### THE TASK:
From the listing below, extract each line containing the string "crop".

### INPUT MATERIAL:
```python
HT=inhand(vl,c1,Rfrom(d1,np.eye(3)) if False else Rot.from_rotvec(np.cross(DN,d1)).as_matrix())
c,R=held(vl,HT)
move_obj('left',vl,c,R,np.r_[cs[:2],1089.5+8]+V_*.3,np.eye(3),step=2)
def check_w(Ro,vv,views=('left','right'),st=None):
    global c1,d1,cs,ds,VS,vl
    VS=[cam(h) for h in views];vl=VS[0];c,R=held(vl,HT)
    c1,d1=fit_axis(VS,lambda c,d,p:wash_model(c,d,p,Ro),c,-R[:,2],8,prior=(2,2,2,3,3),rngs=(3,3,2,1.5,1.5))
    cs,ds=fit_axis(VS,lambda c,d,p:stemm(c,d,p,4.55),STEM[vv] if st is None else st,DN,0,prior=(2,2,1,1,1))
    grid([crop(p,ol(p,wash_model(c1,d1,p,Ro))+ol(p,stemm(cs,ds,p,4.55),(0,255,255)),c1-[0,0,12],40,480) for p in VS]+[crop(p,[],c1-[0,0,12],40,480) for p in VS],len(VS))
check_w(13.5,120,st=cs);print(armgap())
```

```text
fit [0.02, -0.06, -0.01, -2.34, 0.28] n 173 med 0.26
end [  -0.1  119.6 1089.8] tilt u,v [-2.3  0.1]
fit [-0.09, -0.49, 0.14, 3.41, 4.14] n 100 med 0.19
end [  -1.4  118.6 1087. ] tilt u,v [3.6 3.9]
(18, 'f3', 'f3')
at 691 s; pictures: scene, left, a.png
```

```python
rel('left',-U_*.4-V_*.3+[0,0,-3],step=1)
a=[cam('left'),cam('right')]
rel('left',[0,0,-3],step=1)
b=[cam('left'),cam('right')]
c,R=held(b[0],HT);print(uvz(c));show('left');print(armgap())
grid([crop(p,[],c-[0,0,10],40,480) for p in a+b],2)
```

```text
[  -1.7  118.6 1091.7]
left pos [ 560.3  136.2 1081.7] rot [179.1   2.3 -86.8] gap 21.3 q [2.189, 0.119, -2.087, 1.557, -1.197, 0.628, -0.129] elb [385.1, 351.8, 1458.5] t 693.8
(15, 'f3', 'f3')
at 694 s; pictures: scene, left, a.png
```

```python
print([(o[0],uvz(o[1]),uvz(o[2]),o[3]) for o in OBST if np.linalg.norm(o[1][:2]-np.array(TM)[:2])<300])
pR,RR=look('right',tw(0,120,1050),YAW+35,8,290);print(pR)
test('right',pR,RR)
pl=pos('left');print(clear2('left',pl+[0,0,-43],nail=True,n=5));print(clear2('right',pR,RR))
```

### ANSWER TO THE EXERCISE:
    grid([crop(p,ol(p,wash_model(c1,d1,p,Ro))+ol(p,stemm(cs,ds,p,4.55),(0,255,255)),c1-[0,0,12],40,480) for p in VS]+[crop(p,[],c1-[0,0,12],40,480) for p in VS],len(VS))
grid([crop(p,[],c-[0,0,10],40,480) for p in a+b],2)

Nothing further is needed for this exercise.